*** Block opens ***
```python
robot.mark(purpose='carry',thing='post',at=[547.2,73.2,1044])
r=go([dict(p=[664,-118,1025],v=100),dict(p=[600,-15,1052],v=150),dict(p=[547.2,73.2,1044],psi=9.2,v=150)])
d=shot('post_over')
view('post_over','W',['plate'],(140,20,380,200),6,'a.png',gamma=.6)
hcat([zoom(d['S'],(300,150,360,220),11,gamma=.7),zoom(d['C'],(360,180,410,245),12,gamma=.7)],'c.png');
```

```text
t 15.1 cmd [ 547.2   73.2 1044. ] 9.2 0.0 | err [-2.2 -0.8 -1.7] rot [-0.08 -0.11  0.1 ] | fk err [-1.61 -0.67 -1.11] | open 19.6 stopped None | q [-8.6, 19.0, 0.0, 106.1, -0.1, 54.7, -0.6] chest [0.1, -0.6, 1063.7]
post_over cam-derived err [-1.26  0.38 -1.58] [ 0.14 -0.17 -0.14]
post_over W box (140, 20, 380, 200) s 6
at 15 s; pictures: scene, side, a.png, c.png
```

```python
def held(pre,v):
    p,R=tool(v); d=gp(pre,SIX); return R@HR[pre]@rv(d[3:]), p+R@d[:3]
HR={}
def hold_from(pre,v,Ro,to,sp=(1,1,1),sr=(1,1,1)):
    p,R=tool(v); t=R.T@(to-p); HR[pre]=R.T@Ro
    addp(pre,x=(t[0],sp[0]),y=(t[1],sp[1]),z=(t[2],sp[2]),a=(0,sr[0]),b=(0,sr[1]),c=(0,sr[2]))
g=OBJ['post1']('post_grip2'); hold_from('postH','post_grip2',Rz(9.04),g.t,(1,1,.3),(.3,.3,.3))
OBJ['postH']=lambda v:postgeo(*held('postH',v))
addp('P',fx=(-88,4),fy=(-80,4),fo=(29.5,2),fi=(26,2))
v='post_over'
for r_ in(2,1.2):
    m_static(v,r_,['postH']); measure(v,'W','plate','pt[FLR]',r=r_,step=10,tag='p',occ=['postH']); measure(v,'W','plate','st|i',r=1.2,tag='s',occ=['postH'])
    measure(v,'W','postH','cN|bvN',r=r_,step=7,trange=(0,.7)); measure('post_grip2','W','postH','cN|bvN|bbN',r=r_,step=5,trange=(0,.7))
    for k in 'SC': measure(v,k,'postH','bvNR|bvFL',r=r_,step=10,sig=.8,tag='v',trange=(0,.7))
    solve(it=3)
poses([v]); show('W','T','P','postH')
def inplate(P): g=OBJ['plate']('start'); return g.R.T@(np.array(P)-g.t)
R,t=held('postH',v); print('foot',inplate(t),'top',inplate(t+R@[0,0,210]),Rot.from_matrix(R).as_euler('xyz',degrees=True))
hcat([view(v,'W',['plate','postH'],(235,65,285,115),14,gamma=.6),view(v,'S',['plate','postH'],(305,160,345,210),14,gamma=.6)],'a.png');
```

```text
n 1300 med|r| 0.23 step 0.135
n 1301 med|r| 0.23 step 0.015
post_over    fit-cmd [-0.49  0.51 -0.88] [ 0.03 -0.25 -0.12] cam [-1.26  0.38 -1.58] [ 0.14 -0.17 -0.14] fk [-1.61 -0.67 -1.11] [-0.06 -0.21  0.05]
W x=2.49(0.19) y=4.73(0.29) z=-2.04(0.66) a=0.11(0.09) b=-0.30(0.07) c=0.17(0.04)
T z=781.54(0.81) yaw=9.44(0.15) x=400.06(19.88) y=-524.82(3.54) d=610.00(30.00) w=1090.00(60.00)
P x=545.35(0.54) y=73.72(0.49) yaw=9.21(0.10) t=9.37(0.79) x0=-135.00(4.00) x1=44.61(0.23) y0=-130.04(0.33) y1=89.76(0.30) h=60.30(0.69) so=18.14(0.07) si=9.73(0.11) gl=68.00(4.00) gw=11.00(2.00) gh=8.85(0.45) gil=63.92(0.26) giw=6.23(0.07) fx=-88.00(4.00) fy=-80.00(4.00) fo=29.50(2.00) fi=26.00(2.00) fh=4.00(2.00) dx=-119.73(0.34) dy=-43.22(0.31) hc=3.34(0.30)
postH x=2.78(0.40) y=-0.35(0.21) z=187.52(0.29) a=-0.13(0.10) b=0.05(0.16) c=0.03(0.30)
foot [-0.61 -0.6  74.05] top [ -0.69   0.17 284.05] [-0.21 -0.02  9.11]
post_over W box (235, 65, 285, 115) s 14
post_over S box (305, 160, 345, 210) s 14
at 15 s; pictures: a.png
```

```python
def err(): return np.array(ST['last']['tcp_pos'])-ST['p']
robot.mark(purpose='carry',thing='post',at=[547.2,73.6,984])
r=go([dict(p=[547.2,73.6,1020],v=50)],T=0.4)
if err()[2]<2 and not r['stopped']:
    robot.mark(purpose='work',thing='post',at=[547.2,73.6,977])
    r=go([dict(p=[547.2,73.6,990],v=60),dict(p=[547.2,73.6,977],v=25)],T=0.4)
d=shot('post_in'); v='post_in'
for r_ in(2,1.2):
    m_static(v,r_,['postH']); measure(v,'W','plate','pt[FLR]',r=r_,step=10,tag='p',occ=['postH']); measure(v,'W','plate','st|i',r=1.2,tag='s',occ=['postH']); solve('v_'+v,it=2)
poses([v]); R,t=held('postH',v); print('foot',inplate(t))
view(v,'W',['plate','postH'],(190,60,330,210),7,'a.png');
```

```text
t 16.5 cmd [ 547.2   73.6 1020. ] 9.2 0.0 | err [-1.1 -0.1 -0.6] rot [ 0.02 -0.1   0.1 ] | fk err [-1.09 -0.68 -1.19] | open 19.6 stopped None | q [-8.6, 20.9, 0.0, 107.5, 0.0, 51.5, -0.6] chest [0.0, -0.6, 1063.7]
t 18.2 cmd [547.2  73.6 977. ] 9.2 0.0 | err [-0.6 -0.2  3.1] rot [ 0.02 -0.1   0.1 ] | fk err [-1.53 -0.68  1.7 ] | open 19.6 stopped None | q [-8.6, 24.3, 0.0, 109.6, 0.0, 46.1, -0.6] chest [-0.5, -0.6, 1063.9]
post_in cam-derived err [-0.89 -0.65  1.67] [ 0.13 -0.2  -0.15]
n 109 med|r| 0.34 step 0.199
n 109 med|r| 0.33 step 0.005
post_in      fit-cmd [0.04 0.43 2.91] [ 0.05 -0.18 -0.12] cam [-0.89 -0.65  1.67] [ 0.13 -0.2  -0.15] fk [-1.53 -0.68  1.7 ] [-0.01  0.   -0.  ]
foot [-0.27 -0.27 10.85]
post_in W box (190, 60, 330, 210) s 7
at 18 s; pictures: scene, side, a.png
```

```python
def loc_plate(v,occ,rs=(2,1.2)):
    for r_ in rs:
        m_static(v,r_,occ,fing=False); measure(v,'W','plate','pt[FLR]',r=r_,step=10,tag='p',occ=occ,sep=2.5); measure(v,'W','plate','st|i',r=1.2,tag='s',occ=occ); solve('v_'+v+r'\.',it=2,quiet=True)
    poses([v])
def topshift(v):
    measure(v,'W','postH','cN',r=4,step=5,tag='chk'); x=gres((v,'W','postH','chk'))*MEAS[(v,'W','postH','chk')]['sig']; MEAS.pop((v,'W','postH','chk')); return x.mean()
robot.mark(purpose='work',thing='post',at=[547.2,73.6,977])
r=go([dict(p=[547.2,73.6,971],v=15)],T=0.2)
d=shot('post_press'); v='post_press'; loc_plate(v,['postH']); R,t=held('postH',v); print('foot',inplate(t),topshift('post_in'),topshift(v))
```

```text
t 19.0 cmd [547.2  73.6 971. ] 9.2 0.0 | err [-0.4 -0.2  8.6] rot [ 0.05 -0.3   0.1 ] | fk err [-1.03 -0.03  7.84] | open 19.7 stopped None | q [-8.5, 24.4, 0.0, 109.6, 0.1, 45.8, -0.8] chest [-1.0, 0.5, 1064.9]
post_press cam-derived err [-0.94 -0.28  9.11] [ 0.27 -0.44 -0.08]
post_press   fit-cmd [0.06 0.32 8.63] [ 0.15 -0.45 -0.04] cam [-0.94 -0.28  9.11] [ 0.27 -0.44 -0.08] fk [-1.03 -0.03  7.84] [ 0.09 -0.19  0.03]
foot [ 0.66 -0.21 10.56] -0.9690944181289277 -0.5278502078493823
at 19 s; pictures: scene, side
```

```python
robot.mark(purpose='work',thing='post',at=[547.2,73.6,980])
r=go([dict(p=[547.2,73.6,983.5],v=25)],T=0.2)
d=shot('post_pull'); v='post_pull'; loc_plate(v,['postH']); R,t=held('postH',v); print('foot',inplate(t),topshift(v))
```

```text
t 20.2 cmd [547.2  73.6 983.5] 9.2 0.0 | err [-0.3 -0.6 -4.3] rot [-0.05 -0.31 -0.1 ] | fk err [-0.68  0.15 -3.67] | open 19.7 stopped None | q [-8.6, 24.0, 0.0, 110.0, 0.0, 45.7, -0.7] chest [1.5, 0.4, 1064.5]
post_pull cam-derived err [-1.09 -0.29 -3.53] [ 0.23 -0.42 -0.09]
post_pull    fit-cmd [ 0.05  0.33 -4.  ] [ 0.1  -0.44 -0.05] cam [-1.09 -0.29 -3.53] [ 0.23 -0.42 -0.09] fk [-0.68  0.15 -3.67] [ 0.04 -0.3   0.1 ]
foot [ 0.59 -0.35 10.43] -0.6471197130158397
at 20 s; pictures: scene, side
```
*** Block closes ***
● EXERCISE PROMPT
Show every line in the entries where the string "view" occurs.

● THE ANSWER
view('post_over','W',['plate'],(140,20,380,200),6,'a.png',gamma=.6)
hcat([view(v,'W',['plate','postH'],(235,65,285,115),14,gamma=.6),view(v,'S',['plate','postH'],(305,160,345,210),14,gamma=.6)],'a.png');
view(v,'W',['plate','postH'],(190,60,330,210),7,'a.png');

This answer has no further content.